The orchestration capabilities of Kubernetes can monitor and replace unhealthy containers as needed, depending on the setup. Pods, which are the smallest units encapsulating single or multiple containers, can also be fixed by Kubernetes.
In the self-healing process, the replication controller ensures the fault tolerance or availability of apps by performing below tasks.
- If the container fails, Kubernetes restarts the container.
- If any node goes down, Kubernetes reschedules the containers on other nodes.
- If the container is not responding to the client/user, Kubernetes kills the container.
5. Automated rollout & rollbacks
5.1. Rollout
The aim of businesses is to have zero downtime of applications though developers want to update the code of the application. The update of the application is called rollout. This is done in Kubernetes using rolling upgrades.

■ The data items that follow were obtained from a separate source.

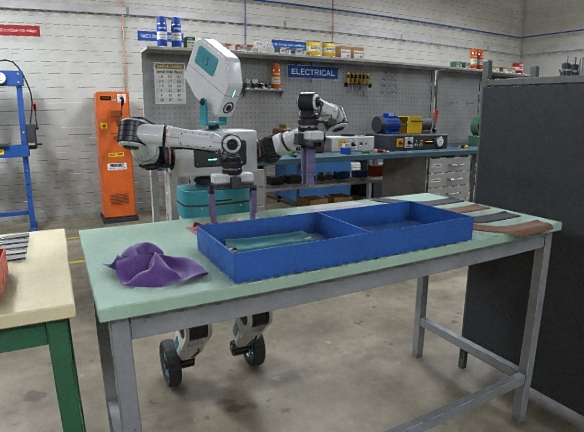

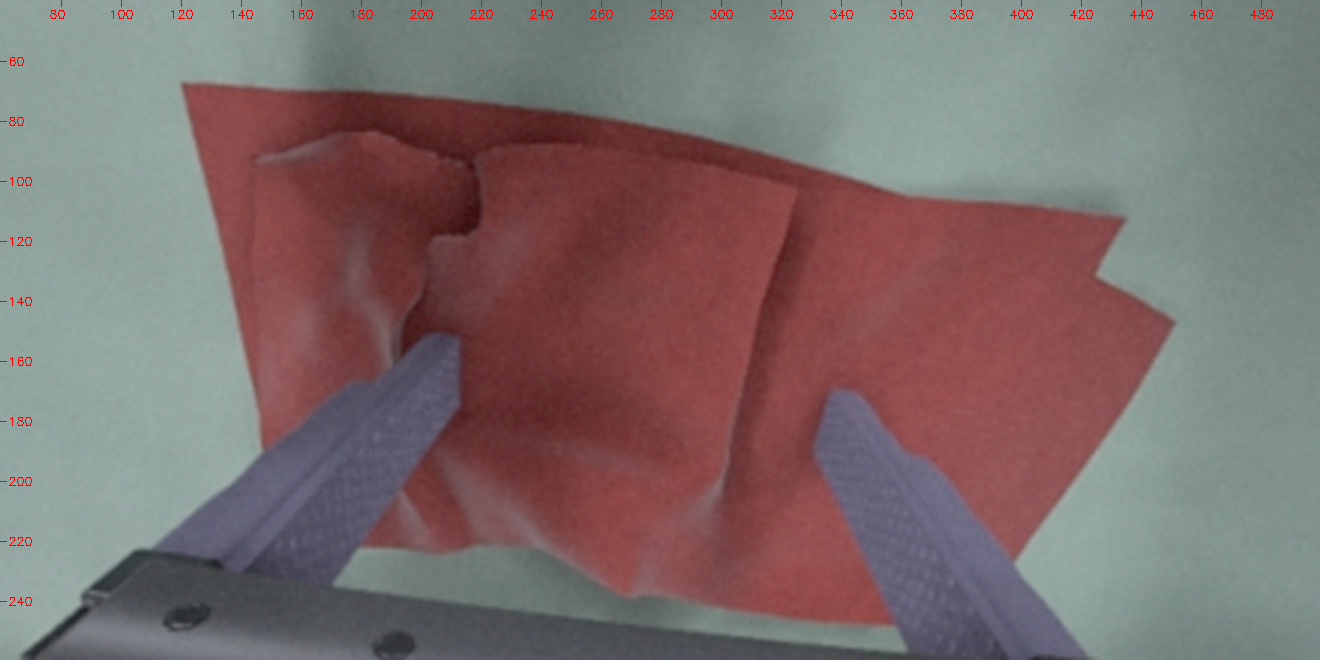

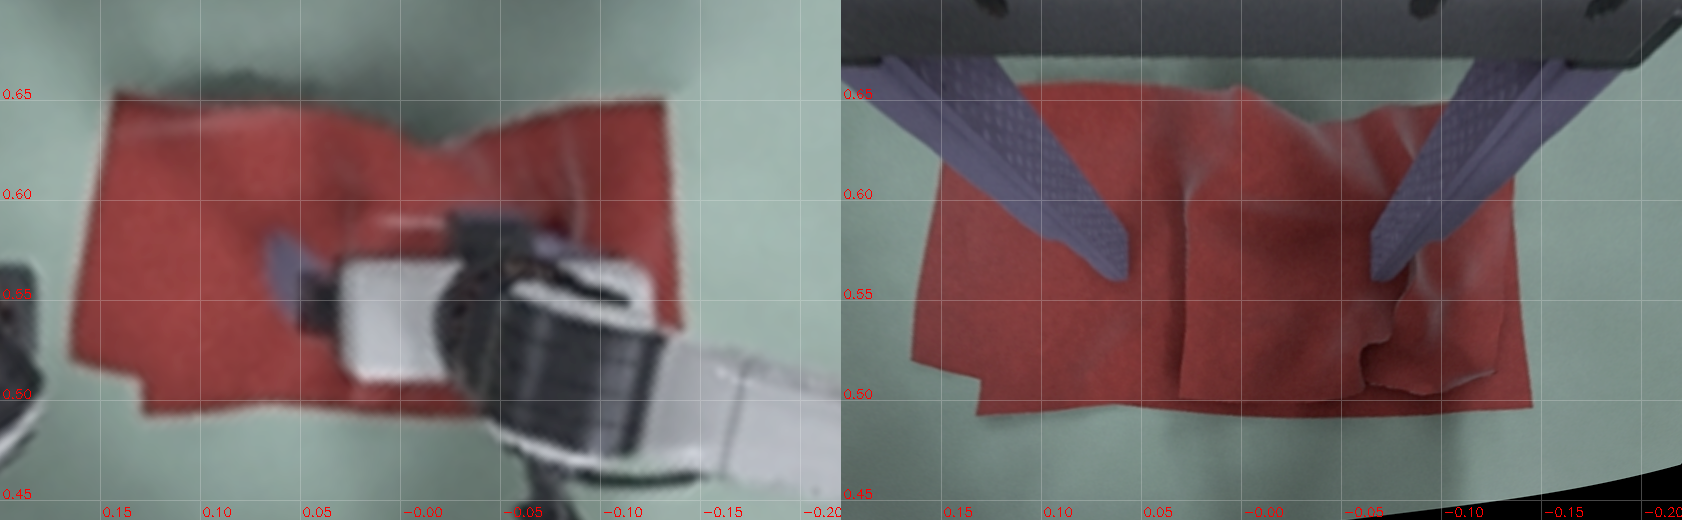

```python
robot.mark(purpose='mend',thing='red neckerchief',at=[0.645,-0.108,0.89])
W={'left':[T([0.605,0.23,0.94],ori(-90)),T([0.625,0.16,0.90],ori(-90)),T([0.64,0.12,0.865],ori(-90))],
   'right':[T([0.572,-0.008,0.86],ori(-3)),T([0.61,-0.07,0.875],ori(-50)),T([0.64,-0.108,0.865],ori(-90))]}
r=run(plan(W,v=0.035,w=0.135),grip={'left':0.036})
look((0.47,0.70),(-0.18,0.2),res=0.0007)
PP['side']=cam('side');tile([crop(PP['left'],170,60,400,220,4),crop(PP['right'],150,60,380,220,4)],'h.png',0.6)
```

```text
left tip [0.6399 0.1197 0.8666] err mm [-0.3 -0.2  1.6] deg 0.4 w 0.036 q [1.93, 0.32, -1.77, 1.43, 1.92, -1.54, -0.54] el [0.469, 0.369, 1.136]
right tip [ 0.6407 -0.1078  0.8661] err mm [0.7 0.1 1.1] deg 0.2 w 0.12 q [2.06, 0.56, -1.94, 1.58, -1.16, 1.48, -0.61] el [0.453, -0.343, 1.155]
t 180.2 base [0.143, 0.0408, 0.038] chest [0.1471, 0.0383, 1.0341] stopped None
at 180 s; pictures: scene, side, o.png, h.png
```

By incrementally upgrading Pods instances with new ones, rolling updates allow Deployments to be updated with zero downtime. The new Pods will be scheduled on Nodes that have resources available.
- Client updates with a new version of POD, say V2.

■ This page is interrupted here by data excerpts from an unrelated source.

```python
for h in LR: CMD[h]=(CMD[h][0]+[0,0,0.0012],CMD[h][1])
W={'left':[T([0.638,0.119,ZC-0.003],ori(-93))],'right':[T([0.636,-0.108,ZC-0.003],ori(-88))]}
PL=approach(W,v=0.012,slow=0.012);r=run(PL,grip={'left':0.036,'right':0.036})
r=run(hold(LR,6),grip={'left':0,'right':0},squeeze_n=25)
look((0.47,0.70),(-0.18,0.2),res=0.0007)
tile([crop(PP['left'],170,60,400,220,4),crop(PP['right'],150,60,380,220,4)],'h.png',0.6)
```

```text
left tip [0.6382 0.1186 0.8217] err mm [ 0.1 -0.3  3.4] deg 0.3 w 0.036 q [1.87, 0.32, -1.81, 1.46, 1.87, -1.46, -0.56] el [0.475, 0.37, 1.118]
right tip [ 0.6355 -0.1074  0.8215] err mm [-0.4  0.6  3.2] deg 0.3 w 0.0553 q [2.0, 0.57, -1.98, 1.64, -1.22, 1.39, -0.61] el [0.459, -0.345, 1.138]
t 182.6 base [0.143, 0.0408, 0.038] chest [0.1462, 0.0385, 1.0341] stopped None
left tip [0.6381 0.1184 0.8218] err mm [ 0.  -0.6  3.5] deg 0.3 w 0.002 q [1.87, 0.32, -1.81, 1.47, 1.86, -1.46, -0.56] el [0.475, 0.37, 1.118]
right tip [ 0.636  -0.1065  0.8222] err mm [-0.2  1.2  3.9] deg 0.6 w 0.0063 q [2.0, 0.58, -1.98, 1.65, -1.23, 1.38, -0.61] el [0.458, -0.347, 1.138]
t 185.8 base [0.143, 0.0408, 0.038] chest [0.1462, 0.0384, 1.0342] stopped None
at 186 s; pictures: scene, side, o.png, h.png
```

- In a replica set, only the same version of POD is allowed. So, Kubernetes will create replica set 2 where new version POD V2 will be added, and health check will be ensured. Once the POD V2 is running fine, it will replace one of the POD V1.
- It will follow the same and replaces all the POD V1 with POD V2.
5.2. Rollback
When a Deployment is not stable, such as when it crashes looping, you may want to rewind the Deployment. By default, the system saves all of the Deployment's rollout history so that you can rollback at any moment.
In the above picture, POD V1 is kept in history so that you can rollback if there is any issue found the deployment of POD V2.
6. Secret and config maps
6.1. Secret
A secret is a small piece of confidential data, such as a password, token, or key. Alternatively, such information might be included in a Pod specification or a container image.
You don't have to incorporate confidential data in your application code if you use a Secret. When it comes to working with secrets, there are two layers to consider.
The secret must first be created, and then it must be introduced into the pod. Rather than putting confidential data in a container picture or a Pod definition, it's safer and more adaptive to keep it private.
6.2. ConfigMap
A ConfigMap is a key-value pair storage, and it is an API object for storing non-confidential data. ConfigMaps can be used by pods as environment variables, command-line parameters, or volume configuration files.
It allows you to decouple environment-specific configuration from your container images, allowing you to simply port your apps.
ConfigMaps configuration is divided into two stages. The initial step is to make the ConfigMaps, followed by injecting them into the pod.
7. Horizontal scaling
When demand for a workload increases or decreases, Kubernetes can automatically increase or decrease the number of pod replicas serving the job.
The Horizontal Pod Autoscaler is implemented as a controller and an API resource in Kubernetes. The controller's behaviour is determined by the resource.
The controller adjusts the number of copies in a replication Controller or Deployment on a regular basis to match observed metrics like average CPU utilisation, average memory utilisation, or any other custom statistic to the user's aim.
8. Conclusion
In this article, we have gone through the conceptual understanding about key features of Kubernetes. We will have a deep dive about other core concepts of Kubernetes like ETCD, Kube Controller Manager, Kube Scheduler etc., in the upcoming article.